У ворот полицейской тюрьмы старую женщину поджидали журналисты.
— Я не политик, — сказала им бабушка Параскева. — Я всего только мать. И я знаю: мой сын не преступник, он честный и добрый человек, который всю жизнь старается сделать счастливыми других. Из-за этого его так и ненавидит наша власть. Она заставила его бежать из родной страны в сентябре двадцать третьего года. А сейчас хочет расправиться с ним руками германских судей. Этого нельзя допустить. Я никогда не выезжала из Болгарии. Но теперь, на старости лет, мне придется, видно, поехать, чтобы рассказать людям правду о Георгии Димитрове. Я все еще верю, что правда сильнее лжи.
…И она стала собираться в далекий путь.
«СМОТРИНЫ»
Долго ли можно правду держать взаперти? Порой кажется — вечно. Есть тяжелые тюремные засовы, есть каменные стены такой толщины, что из пушек пали — не услышишь… Есть штыки и пули, есть намыленные веревки и топор палача — испытанные средства борьбы с теми, кто тянется к истине. И есть бдительные стражи, готовые грудью преградить правде путь к людям.
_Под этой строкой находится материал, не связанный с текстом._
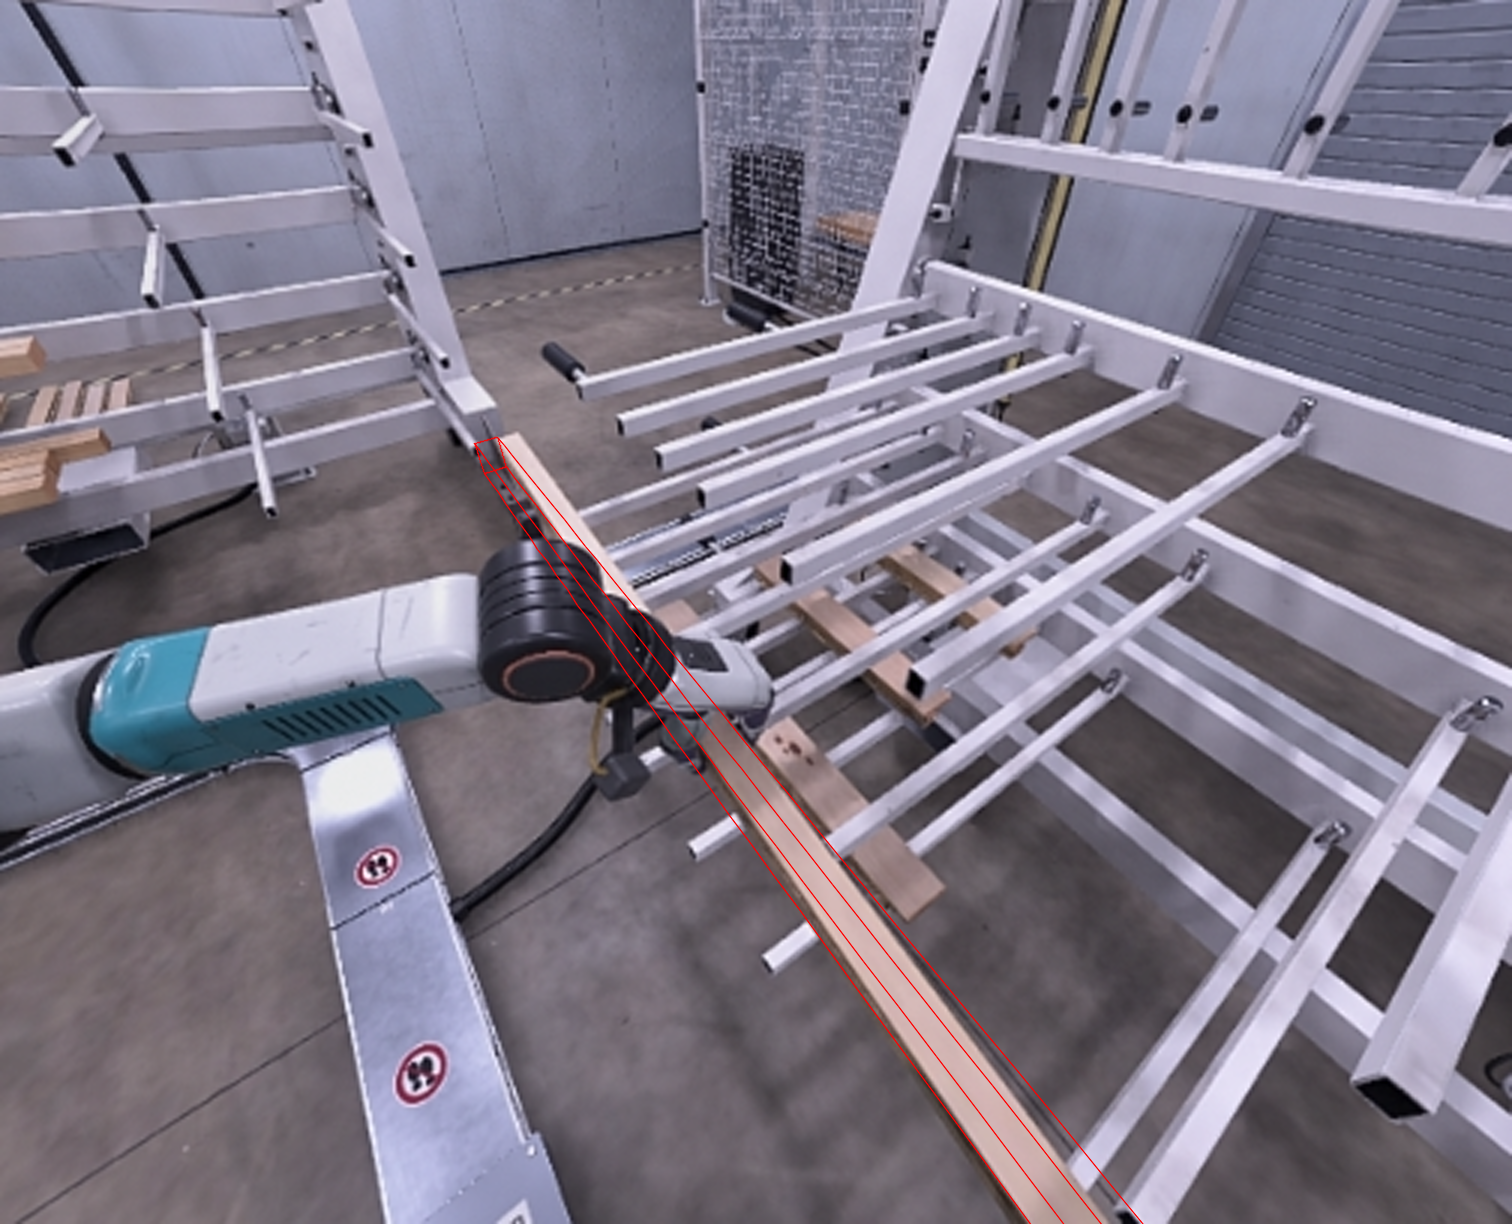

Но она проходит через все кордоны. Рано или поздно. Бывает, что поздно. Но обязательно проходит. И человек узнает все, что от него скрывали.
Правда о событиях в мире, случившихся после того, как за Димитровым захлопнулись двери тюрьмы, пришла к нему с большим опозданием, и путь ее был извилист и сложен. Но все же она пришла. Первым вестником этой правды была фашистская газетенка «Моргенпост» — единственная, которую ему разрешили читать. Притом — нерегулярно. И каждый раз после скандалов и жалоб.
Конечно, в самой газете не было ни слова правды. Вранье, передержки, трескучее бахвальство, отборная брань, клевета — все то, к чему прибегает фашистская диктатура, чтобы оболванить простаков, переполняло страницы этого грязного листка. Но для человека, умеющего читать между строк, и брань врага, и напыщенный вздор невежды, и заведомая ложь газетного вруна — ценный источник информации. И конечно, материал для раздумий.